DeepMind CEO proposes U.S.-led AI standards body for frontier models
Hassabis wants a U.S.-led AI watchdog that could screen frontier models before release and even slow launches if risks rise, raising the stakes for who writes the rules.

Demis Hassabis called for a U.S.-led standards body to screen frontier AI models before they are released, pressing for an independent watchdog that would test the most advanced systems for cybersecurity, biological and nuclear risks. The Google DeepMind chief said the group should be staffed by technical experts, funded by industry and answerable to the U.S. government, giving developers a formal role in the safety regime that could govern their own products.

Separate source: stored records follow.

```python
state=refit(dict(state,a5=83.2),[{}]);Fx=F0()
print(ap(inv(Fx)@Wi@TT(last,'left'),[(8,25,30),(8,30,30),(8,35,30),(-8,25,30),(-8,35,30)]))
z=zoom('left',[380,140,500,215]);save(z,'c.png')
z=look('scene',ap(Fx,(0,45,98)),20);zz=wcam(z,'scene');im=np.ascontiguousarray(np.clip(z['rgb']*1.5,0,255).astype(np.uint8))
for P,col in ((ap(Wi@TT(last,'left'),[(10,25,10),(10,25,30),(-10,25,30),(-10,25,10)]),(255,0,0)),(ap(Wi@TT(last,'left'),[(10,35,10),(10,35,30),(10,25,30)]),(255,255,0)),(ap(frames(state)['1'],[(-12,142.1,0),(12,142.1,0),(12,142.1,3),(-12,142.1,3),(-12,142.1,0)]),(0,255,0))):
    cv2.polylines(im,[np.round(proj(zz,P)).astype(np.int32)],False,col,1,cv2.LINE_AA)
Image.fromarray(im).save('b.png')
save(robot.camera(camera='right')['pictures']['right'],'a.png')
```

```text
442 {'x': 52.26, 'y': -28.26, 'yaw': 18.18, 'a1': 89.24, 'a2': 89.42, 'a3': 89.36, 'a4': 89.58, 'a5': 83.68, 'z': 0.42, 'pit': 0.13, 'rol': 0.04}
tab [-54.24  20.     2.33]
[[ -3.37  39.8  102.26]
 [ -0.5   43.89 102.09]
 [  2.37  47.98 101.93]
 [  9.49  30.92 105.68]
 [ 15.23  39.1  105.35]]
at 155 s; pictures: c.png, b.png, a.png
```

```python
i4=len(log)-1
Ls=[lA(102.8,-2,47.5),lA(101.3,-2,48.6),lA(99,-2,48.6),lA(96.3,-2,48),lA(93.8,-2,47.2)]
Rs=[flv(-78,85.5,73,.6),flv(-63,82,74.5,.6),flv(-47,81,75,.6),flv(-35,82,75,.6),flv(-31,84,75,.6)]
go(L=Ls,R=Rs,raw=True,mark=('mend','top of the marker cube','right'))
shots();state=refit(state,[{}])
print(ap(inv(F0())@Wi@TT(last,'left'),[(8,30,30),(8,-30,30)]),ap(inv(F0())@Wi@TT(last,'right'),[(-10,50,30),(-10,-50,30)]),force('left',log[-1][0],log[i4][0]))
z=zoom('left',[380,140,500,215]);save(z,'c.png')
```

Hassabis modeled the proposal on FINRA, the private self-regulatory body created in 2007 from the consolidation of NASD and parts of the New York Stock Exchange’s regulation division. FINRA oversees U.S. broker-dealers under Securities and Exchange Commission oversight, and that mix of industry funding and government supervision is the template Hassabis is invoking for frontier AI. A similar structure could be used to set best practices for release decisions and, if necessary, coordinate an industry-wide slowdown when risks mount.

The Frontier Model Forum was launched in July 2023 by Anthropic, Google, Microsoft and OpenAI to promote safe and responsible development, advance technical evaluations and share best practices. Google has its own Frontier Safety Framework, and it published an updated Responsible AI report in 2025. NIST has also issued an AI Risk Management Framework and a generative AI profile. In 2026, the largest AI companies have weakened some safety commitments even while model capabilities have advanced.
Hassabis said AGI may arrive within only a few years, and he hoped the proposed standards body could be operating before the end of 2026, with the idea receiving a positive response from the Trump administration.